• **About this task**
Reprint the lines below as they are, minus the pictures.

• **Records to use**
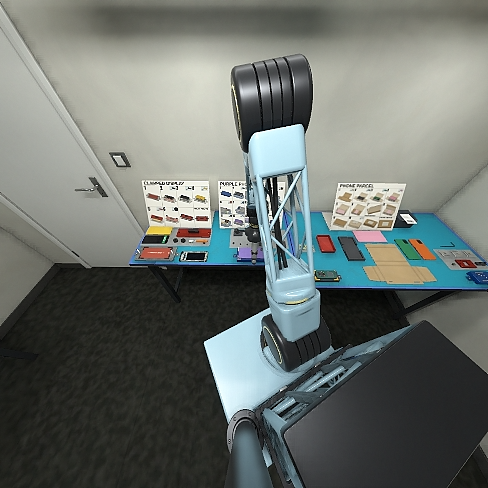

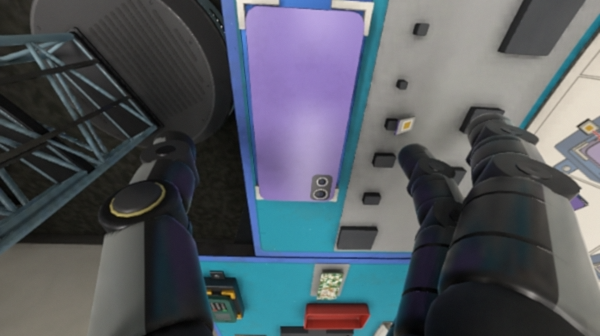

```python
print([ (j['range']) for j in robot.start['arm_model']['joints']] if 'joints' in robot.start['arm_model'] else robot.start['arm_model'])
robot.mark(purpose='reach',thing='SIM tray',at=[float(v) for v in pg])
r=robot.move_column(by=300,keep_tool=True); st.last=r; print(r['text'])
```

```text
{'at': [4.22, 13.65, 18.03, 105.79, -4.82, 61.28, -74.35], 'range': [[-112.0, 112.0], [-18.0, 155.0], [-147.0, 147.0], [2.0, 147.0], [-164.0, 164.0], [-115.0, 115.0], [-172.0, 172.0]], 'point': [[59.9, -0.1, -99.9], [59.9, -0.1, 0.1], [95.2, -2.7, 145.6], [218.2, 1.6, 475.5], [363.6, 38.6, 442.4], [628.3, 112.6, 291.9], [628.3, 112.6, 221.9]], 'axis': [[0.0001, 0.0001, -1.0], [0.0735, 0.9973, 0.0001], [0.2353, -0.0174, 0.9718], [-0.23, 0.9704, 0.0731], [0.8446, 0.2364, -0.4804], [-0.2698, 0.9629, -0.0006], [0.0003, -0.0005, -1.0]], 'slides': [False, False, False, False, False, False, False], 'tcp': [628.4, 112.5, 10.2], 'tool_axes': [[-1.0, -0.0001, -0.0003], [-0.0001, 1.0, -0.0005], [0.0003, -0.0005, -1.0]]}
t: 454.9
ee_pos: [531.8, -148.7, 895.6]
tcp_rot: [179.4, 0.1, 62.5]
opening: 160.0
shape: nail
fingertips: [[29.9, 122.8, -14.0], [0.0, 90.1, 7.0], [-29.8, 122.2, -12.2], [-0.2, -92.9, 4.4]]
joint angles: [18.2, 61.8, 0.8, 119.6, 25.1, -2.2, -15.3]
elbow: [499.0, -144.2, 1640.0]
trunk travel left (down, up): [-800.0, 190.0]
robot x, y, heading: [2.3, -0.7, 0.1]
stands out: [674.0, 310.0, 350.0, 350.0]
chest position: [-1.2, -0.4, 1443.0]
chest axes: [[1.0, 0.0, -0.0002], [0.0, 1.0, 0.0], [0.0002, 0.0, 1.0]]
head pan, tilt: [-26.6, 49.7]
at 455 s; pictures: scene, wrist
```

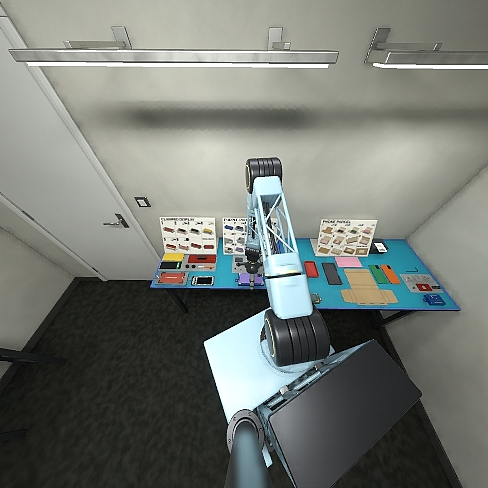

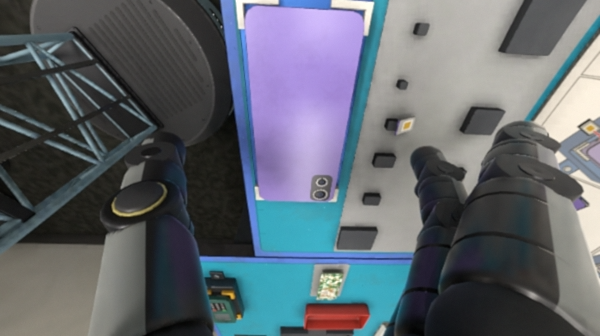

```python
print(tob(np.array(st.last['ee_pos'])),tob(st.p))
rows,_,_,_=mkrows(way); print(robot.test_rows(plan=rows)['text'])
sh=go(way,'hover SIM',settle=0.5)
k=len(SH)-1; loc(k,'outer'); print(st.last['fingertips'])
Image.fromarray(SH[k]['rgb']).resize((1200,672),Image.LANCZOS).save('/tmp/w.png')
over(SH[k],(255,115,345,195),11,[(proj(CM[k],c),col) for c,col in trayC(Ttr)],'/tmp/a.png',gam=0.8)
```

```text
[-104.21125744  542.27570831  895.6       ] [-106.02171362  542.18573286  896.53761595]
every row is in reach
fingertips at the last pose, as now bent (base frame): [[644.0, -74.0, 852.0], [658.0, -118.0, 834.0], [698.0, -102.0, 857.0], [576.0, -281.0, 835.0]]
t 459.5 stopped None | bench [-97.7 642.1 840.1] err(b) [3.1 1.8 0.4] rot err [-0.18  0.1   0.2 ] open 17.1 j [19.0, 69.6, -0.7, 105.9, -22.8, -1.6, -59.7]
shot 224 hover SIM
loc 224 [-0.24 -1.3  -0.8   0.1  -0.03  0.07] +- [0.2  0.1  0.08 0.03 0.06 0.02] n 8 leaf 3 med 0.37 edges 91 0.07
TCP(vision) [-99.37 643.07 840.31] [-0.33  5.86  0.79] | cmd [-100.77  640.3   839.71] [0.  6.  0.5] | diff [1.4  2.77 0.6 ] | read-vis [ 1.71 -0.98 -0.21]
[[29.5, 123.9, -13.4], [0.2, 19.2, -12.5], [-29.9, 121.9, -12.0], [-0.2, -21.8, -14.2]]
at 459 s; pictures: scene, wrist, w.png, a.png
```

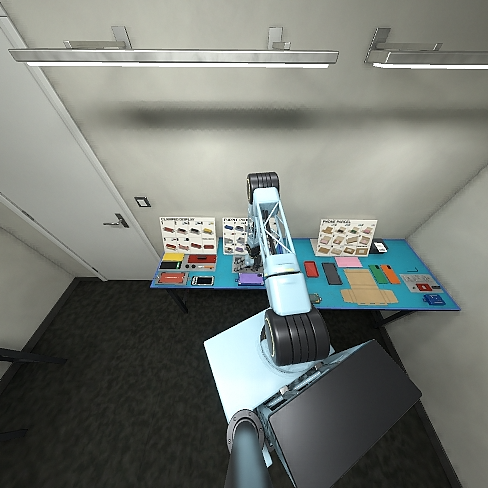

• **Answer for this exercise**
```python
print([ (j['range']) for j in robot.start['arm_model']['joints']] if 'joints' in robot.start['arm_model'] else robot.start['arm_model'])
robot.mark(purpose='reach',thing='SIM tray',at=[float(v) for v in pg])
r=robot.move_column(by=300,keep_tool=True); st.last=r; print(r['text'])
```

```text
{'at': [4.22, 13.65, 18.03, 105.79, -4.82, 61.28, -74.35], 'range': [[-112.0, 112.0], [-18.0, 155.0], [-147.0, 147.0], [2.0, 147.0], [-164.0, 164.0], [-115.0, 115.0], [-172.0, 172.0]], 'point': [[59.9, -0.1, -99.9], [59.9, -0.1, 0.1], [95.2, -2.7, 145.6], [218.2, 1.6, 475.5], [363.6, 38.6, 442.4], [628.3, 112.6, 291.9], [628.3, 112.6, 221.9]], 'axis': [[0.0001, 0.0001, -1.0], [0.0735, 0.9973, 0.0001], [0.2353, -0.0174, 0.9718], [-0.23, 0.9704, 0.0731], [0.8446, 0.2364, -0.4804], [-0.2698, 0.9629, -0.0006], [0.0003, -0.0005, -1.0]], 'slides': [False, False, False, False, False, False, False], 'tcp': [628.4, 112.5, 10.2], 'tool_axes': [[-1.0, -0.0001, -0.0003], [-0.0001, 1.0, -0.0005], [0.0003, -0.0005, -1.0]]}
t: 454.9
ee_pos: [531.8, -148.7, 895.6]
tcp_rot: [179.4, 0.1, 62.5]
opening: 160.0
shape: nail
fingertips: [[29.9, 122.8, -14.0], [0.0, 90.1, 7.0], [-29.8, 122.2, -12.2], [-0.2, -92.9, 4.4]]
joint angles: [18.2, 61.8, 0.8, 119.6, 25.1, -2.2, -15.3]
elbow: [499.0, -144.2, 1640.0]
trunk travel left (down, up): [-800.0, 190.0]
robot x, y, heading: [2.3, -0.7, 0.1]
stands out: [674.0, 310.0, 350.0, 350.0]
chest position: [-1.2, -0.4, 1443.0]
chest axes: [[1.0, 0.0, -0.0002], [0.0, 1.0, 0.0], [0.0002, 0.0, 1.0]]
head pan, tilt: [-26.6, 49.7]
at 455 s; pictures: scene, wrist
```



```python
print(tob(np.array(st.last['ee_pos'])),tob(st.p))
rows,_,_,_=mkrows(way); print(robot.test_rows(plan=rows)['text'])
sh=go(way,'hover SIM',settle=0.5)
k=len(SH)-1; loc(k,'outer'); print(st.last['fingertips'])
Image.fromarray(SH[k]['rgb']).resize((1200,672),Image.LANCZOS).save('/tmp/w.png')
over(SH[k],(255,115,345,195),11,[(proj(CM[k],c),col) for c,col in trayC(Ttr)],'/tmp/a.png',gam=0.8)
```

```text
[-104.21125744  542.27570831  895.6       ] [-106.02171362  542.18573286  896.53761595]
every row is in reach
fingertips at the last pose, as now bent (base frame): [[644.0, -74.0, 852.0], [658.0, -118.0, 834.0], [698.0, -102.0, 857.0], [576.0, -281.0, 835.0]]
t 459.5 stopped None | bench [-97.7 642.1 840.1] err(b) [3.1 1.8 0.4] rot err [-0.18  0.1   0.2 ] open 17.1 j [19.0, 69.6, -0.7, 105.9, -22.8, -1.6, -59.7]
shot 224 hover SIM
loc 224 [-0.24 -1.3  -0.8   0.1  -0.03  0.07] +- [0.2  0.1  0.08 0.03 0.06 0.02] n 8 leaf 3 med 0.37 edges 91 0.07
TCP(vision) [-99.37 643.07 840.31] [-0.33  5.86  0.79] | cmd [-100.77  640.3   839.71] [0.  6.  0.5] | diff [1.4  2.77 0.6 ] | read-vis [ 1.71 -0.98 -0.21]
[[29.5, 123.9, -13.4], [0.2, 19.2, -12.5], [-29.9, 121.9, -12.0], [-0.2, -21.8, -14.2]]
at 459 s; pictures: scene, wrist, w.png, a.png
```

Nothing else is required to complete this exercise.